HARARE -- Zimbabwe police yesterday
destroyed an industrial and office block in Harare's red-light Kopje district
barely three days after the government announced it was temporarily halting
its controversial urban clean-up exercise.
The office complex at the corner of
Speke Avenue and Luck Street in Kopje, housed general dealers in spare
parts, coffins and wooden furniture.
Harare announced last Friday that it was stopping its controversial urban clean-up drive under which it has demolished houses, informal trading stalls and offices, casting close to a million people onto the streets without shelter, food or a means of livelihood.
According to weekend media reports, President Robert Mugabe and his government had called off the clean-up drive to fulfill conditions set by South Africa before it could loan Zimbabwe about US$1 billion to buy urgently needed food and fuel.
Pretoria is said to have told Mugabe and his government they would have to call off the clean-up drive that has drawn harsh criticism from Western governments and international human rights groups before the money could be made available.
Police spokesman Wayne Bjudzijena could not be reached to establish whether the law enforcement agency was under fresh orders to resume demolitions of houses and office buildings deemed illegal.
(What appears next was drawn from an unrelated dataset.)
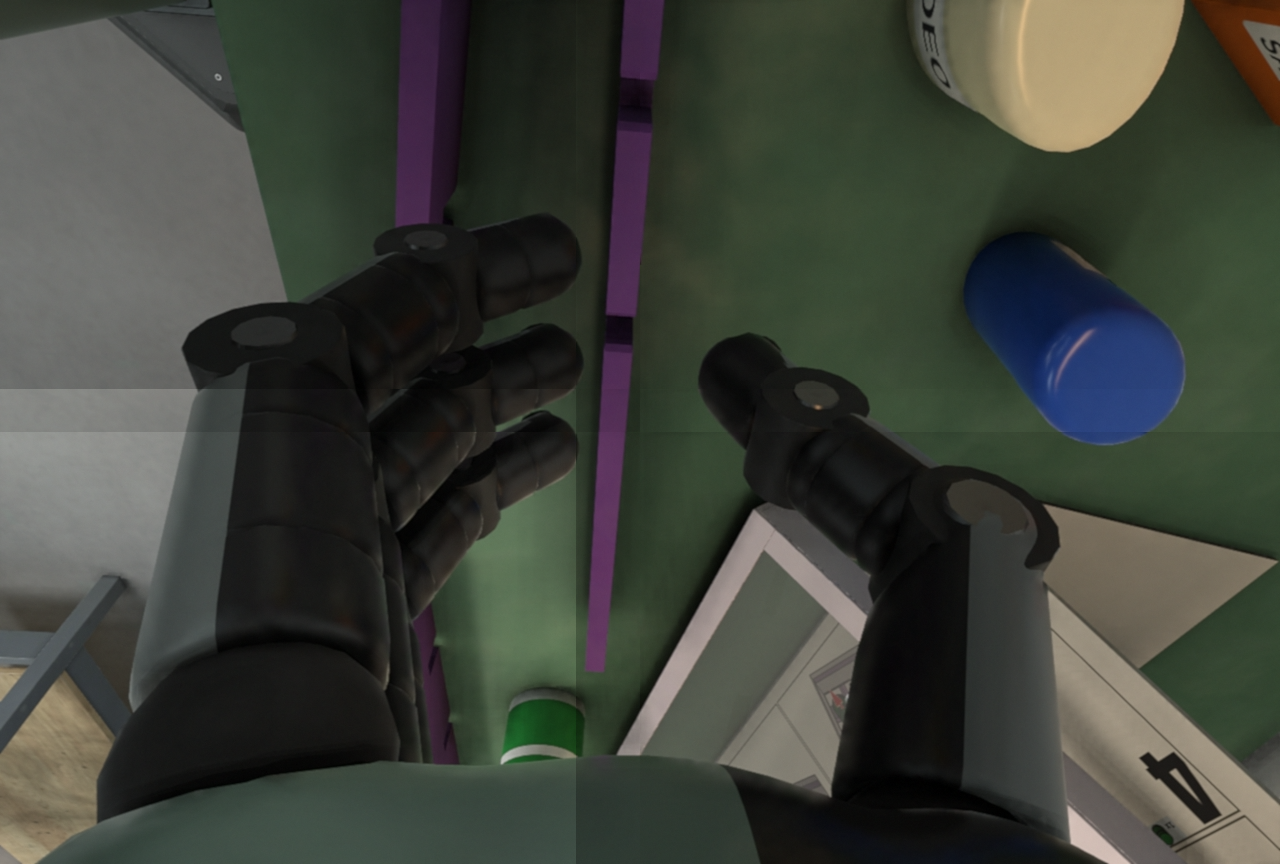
Police details interviewed by ZimOnline at the Kopje office building said they were "under strict instructions" to demolish the building, adding that they did not take orders from newspapers, in apparent reference to reports carried by the official Herald newspaper last Friday saying the government had temporarily halted the clean-up campaign.
"We don't take our orders from newspapers. We are under strict instructions to destroy this place. It is full of foreigners that are involved in shoddy deals," said one police officer.
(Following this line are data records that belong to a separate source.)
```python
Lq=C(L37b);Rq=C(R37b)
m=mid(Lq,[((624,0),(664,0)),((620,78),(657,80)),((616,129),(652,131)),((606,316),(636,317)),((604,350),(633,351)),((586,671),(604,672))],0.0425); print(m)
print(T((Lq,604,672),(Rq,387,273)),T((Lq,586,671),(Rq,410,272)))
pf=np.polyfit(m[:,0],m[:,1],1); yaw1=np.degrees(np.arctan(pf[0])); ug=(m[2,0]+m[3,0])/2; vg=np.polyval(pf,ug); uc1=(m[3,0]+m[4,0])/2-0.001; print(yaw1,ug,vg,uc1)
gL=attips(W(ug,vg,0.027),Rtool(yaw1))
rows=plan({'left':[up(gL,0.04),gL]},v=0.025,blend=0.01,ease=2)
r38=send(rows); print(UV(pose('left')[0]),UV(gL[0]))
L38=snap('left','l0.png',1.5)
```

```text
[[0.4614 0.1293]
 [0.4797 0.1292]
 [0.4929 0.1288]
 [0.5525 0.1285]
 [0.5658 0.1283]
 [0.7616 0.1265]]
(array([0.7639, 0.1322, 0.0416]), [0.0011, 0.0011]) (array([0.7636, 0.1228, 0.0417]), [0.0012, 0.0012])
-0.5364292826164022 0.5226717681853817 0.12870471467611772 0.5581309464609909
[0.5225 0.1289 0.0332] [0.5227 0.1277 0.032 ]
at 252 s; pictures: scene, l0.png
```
Tenants, most of them believed to be Nigerian businessmen who have flocked to Zimbabwe since the country's economic crisis began to worsen five years ago, watched in shock and horror as armed police and bulldozers razed the property to the ground yesterday morning.
A few lucky ones were able to grab one or two pieces of furniture or some stationery before the rest went down with the building into one huge heap of rubble.
The demolition of the Harare building happened as a South African Council of Churches (SACC) delegation arrived in Zimbabwe yesterday on a follow-up mission to work out how the SACC could mobilise international relief for people displaced by the clean-up exercise.
The SACC visited Harare last week and issued a damning report condemning Mugabe and his government for inflicting untold misery and suffering on poor urban families through their home demolition programme.
South African President Thabo Mbeki has promised to back the SACC's attempts to raise relief for the evicted Zimbabwean families.